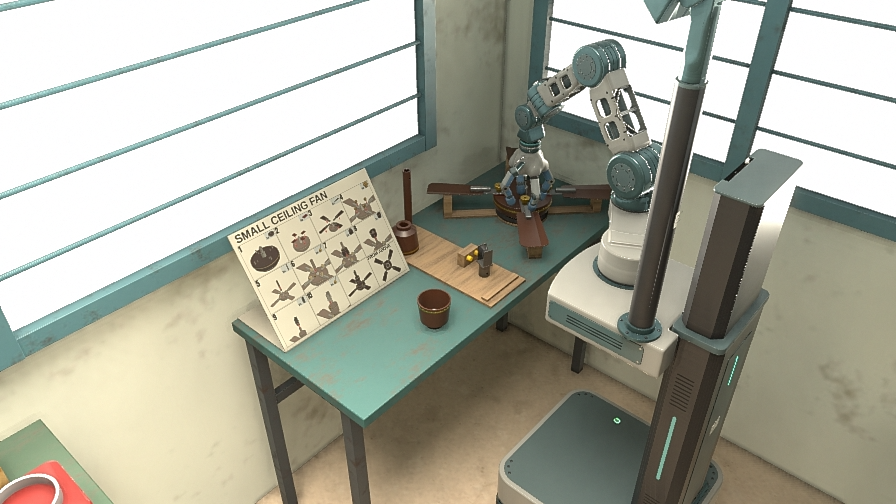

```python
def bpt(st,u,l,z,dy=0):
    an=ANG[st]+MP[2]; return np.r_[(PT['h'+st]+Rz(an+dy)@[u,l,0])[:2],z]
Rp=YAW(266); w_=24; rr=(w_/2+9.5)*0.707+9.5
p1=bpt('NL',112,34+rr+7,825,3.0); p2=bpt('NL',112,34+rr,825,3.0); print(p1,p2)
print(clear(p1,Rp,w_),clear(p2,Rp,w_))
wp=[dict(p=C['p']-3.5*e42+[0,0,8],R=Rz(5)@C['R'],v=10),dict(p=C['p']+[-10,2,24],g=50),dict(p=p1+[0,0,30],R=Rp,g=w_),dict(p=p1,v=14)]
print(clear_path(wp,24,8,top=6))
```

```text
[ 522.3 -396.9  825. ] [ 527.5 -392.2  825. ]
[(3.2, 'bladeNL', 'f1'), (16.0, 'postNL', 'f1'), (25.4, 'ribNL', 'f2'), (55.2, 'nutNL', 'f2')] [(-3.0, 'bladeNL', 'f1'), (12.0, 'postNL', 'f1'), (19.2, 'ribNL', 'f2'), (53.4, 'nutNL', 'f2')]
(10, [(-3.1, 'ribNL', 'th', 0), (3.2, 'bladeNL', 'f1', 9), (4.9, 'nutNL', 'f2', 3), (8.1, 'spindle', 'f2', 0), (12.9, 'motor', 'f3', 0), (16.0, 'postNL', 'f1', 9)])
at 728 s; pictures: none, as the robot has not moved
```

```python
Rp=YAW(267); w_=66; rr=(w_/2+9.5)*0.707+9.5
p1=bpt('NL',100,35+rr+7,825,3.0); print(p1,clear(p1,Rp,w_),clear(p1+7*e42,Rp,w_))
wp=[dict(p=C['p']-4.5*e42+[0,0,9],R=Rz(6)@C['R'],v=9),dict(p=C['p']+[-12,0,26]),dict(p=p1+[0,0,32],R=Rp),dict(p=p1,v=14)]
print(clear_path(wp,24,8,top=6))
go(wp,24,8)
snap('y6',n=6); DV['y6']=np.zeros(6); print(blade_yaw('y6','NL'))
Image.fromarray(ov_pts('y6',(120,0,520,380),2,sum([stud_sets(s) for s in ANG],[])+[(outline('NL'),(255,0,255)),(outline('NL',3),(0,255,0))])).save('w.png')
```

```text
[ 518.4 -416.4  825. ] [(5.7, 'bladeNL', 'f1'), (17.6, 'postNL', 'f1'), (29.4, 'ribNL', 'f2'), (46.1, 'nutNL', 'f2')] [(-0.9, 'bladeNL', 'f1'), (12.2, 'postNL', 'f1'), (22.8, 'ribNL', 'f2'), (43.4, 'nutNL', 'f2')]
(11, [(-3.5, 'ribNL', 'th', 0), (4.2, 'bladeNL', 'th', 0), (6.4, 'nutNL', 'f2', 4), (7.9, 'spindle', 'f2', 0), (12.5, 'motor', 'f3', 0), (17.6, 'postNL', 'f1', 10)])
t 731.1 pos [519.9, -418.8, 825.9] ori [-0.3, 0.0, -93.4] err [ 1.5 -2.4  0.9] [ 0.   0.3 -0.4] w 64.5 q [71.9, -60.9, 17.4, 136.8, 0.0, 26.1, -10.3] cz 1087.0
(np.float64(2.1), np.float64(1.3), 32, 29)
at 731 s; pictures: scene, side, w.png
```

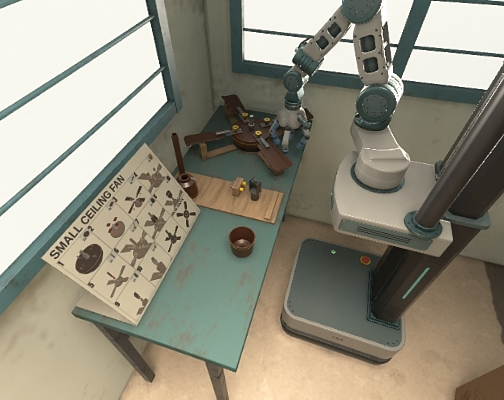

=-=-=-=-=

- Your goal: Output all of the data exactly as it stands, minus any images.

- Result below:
```python
def bpt(st,u,l,z,dy=0):
    an=ANG[st]+MP[2]; return np.r_[(PT['h'+st]+Rz(an+dy)@[u,l,0])[:2],z]
Rp=YAW(266); w_=24; rr=(w_/2+9.5)*0.707+9.5
p1=bpt('NL',112,34+rr+7,825,3.0); p2=bpt('NL',112,34+rr,825,3.0); print(p1,p2)
print(clear(p1,Rp,w_),clear(p2,Rp,w_))
wp=[dict(p=C['p']-3.5*e42+[0,0,8],R=Rz(5)@C['R'],v=10),dict(p=C['p']+[-10,2,24],g=50),dict(p=p1+[0,0,30],R=Rp,g=w_),dict(p=p1,v=14)]
print(clear_path(wp,24,8,top=6))
```

```text
[ 522.3 -396.9  825. ] [ 527.5 -392.2  825. ]
[(3.2, 'bladeNL', 'f1'), (16.0, 'postNL', 'f1'), (25.4, 'ribNL', 'f2'), (55.2, 'nutNL', 'f2')] [(-3.0, 'bladeNL', 'f1'), (12.0, 'postNL', 'f1'), (19.2, 'ribNL', 'f2'), (53.4, 'nutNL', 'f2')]
(10, [(-3.1, 'ribNL', 'th', 0), (3.2, 'bladeNL', 'f1', 9), (4.9, 'nutNL', 'f2', 3), (8.1, 'spindle', 'f2', 0), (12.9, 'motor', 'f3', 0), (16.0, 'postNL', 'f1', 9)])
at 728 s; pictures: none, as the robot has not moved
```

```python
Rp=YAW(267); w_=66; rr=(w_/2+9.5)*0.707+9.5
p1=bpt('NL',100,35+rr+7,825,3.0); print(p1,clear(p1,Rp,w_),clear(p1+7*e42,Rp,w_))
wp=[dict(p=C['p']-4.5*e42+[0,0,9],R=Rz(6)@C['R'],v=9),dict(p=C['p']+[-12,0,26]),dict(p=p1+[0,0,32],R=Rp),dict(p=p1,v=14)]
print(clear_path(wp,24,8,top=6))
go(wp,24,8)
snap('y6',n=6); DV['y6']=np.zeros(6); print(blade_yaw('y6','NL'))
Image.fromarray(ov_pts('y6',(120,0,520,380),2,sum([stud_sets(s) for s in ANG],[])+[(outline('NL'),(255,0,255)),(outline('NL',3),(0,255,0))])).save('w.png')
```

```text
[ 518.4 -416.4  825. ] [(5.7, 'bladeNL', 'f1'), (17.6, 'postNL', 'f1'), (29.4, 'ribNL', 'f2'), (46.1, 'nutNL', 'f2')] [(-0.9, 'bladeNL', 'f1'), (12.2, 'postNL', 'f1'), (22.8, 'ribNL', 'f2'), (43.4, 'nutNL', 'f2')]
(11, [(-3.5, 'ribNL', 'th', 0), (4.2, 'bladeNL', 'th', 0), (6.4, 'nutNL', 'f2', 4), (7.9, 'spindle', 'f2', 0), (12.5, 'motor', 'f3', 0), (17.6, 'postNL', 'f1', 10)])
t 731.1 pos [519.9, -418.8, 825.9] ori [-0.3, 0.0, -93.4] err [ 1.5 -2.4  0.9] [ 0.   0.3 -0.4] w 64.5 q [71.9, -60.9, 17.4, 136.8, 0.0, 26.1, -10.3] cz 1087.0
(np.float64(2.1), np.float64(1.3), 32, 29)
at 731 s; pictures: scene, side, w.png
```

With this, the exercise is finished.